Venezuela is facing new fuel shortages after a short reprieve, due to shipments of Iranian gasoline products in May. Five Iranian tankers that carried roughly 1.5 million barrels of gasoline products briefly helped relieve the oil-starved country, but long lines at gas stations, and fewer functioning fueling areas, are back.
Argus Media, which monitors the global energy market, reported that gasoline reserves, stored at the Cardón refinery, are at an all time low, with only 15,140 barrels of 91-octane grade and 1,890 barrels of 95-octane grade gasoline available, according to a confidential July 15 report from Venezuelan state oil company PDVSA that Argus Media obtained. Repairs with the help of Iran at the Cardón refinery, Argus Media added, “have had limited results so far.”
A July 6 fire and mechanical issues at the Cardón plant have delayed plans to restore fuel production, Bloomberg reported. Víctor Clark, governor of Falcon state, home to the refinery, said the fire was rapidly extinguished, however two sources familiar with the matter told Reuters in an article published on the same day that gasoline production was halted.
Production of gasoline had restarted in Cardón in mid-June with about 30,000 barrels per day of 91-octane gasoline, Argus Media said, referring to a June 14 internal PDVSA report the agency had access to. In late April, Iran delivered components and flew in technicians and equipment through Iranian state-owned Mahan Air to help resume production at the South American country’s refineries.
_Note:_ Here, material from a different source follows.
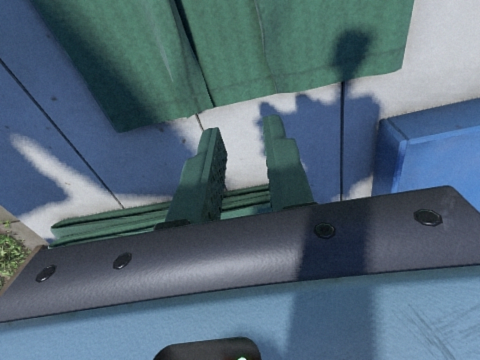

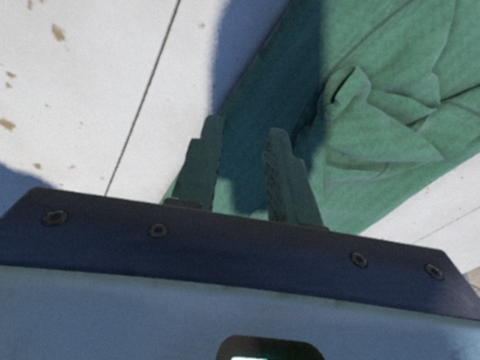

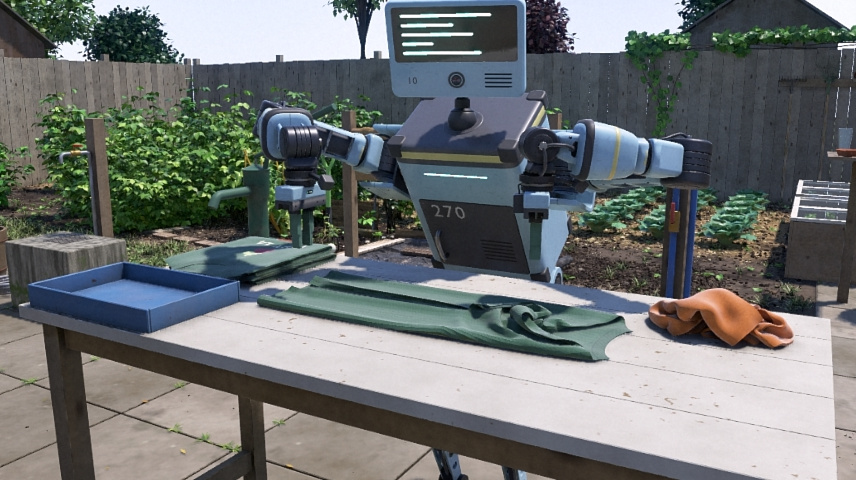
In early June, the Nicolás Maduro regime also put an end to decades of subsidized fuel prices, presenting a new rationing system where the price of gasoline was raised to 5,000 bolívars per liter ($0.02 at the exchange rate on July 22) — a notable increase from the previous rate of 0.00006 bolívars per liter. Another option is to pay $0.50 per liter at some 200 especially designated gas stations nationwide. On May 1, the regime increased the minimum wage to 800,000 bolivars ($3.5) a month.
With the recently imposed price hike on gasoline and with PDVSA seemingly down to its last drop of fuel, new protests have begun to erupt.
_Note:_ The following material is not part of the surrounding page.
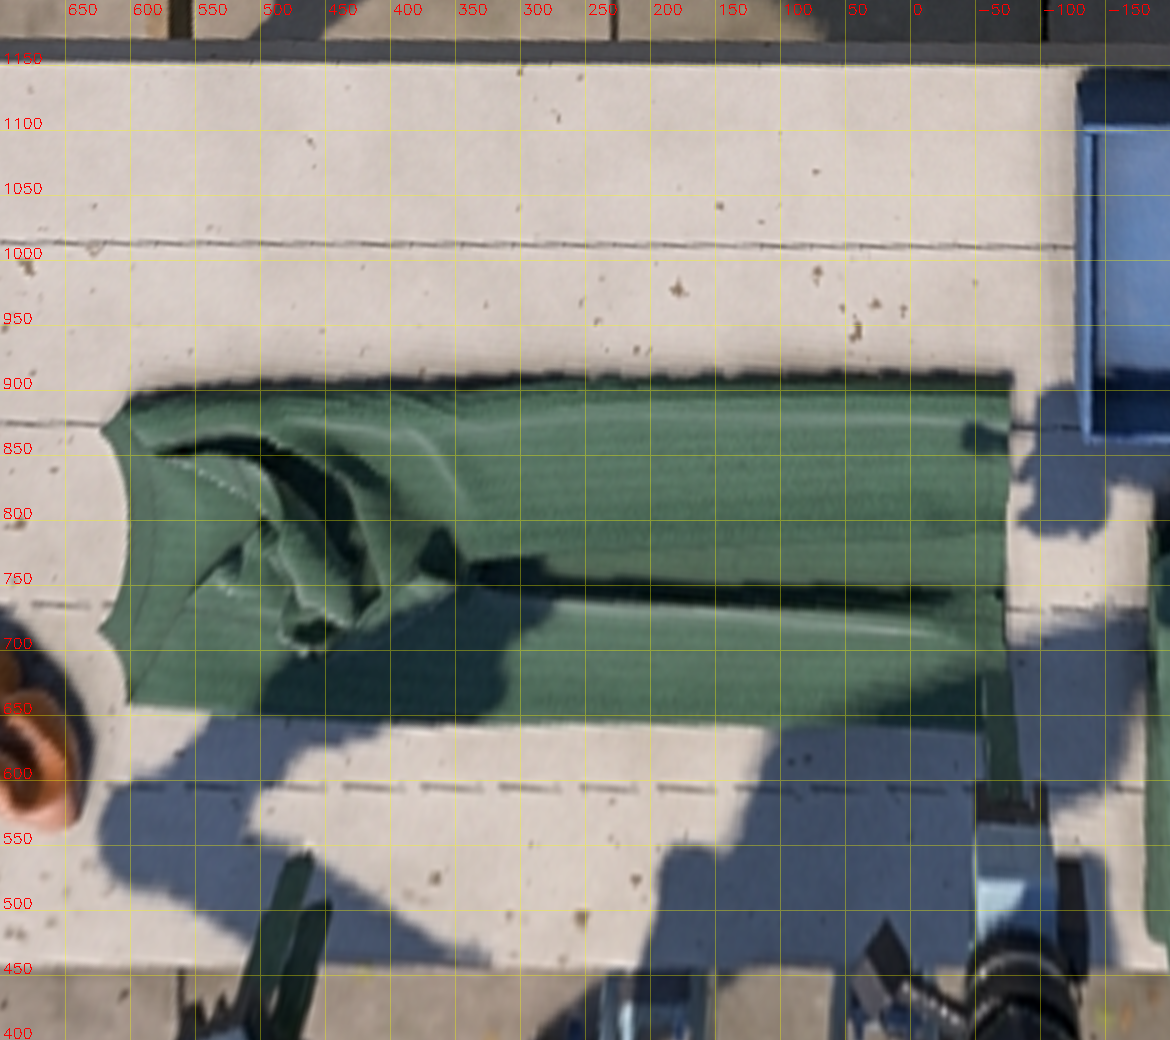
On July 17, a young man was shot to death by a member of the Bolivarian National Guard during a protest over gasoline shortages in a fishing village on Toa Island, Zulia state, human rights activists and representatives of the National Assembly (AN, in Spanish) said. According to AN lawmaker Avilio Troconiz, the gasoline sold under the government rationing system was not enough to power the boats of the islanders, who mostly subsist on fishing.
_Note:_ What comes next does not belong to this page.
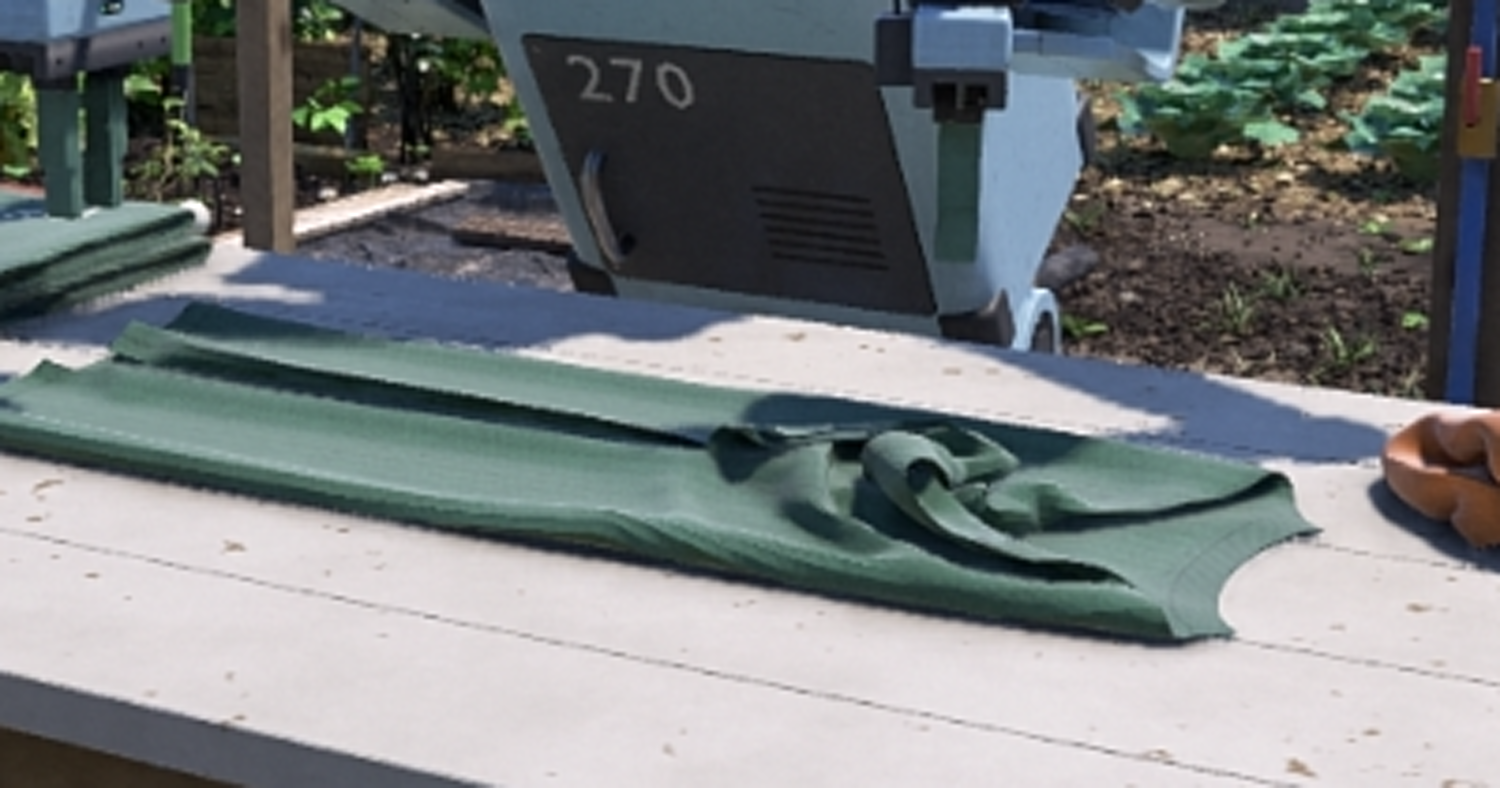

Zulia state in northwestern Venezuela borders Lake Maracaibo, and its basin covers the largest oil and gas reserves in the Western Hemisphere. Once a thriving oil region, the state has been affected by the collapse of public services with frequent blackouts and chronic fuel shortages.
According to the nongovernmental organization the Venezuelan Observatory for Social Conflict (OVCS, in Spanish), more than 4,000 protests have taken place nationwide since early 2020 due to the lack of food, gasoline, and other basic necessities. Hundreds of people were harmed during those protests and three people, including Toa Island’s 18-year-old Jose Luis Albornoz, died as a result of the violence, OVCS reported.
“The narco-tyranny continues to murder innocent Venezuelans who protest the neglect and the misery that the corrupt [people] have turned Venezuela into,” AN lawmaker Armando Armas said via Facebook. “On Toa Island, the repression is intensifying against a defenseless people.”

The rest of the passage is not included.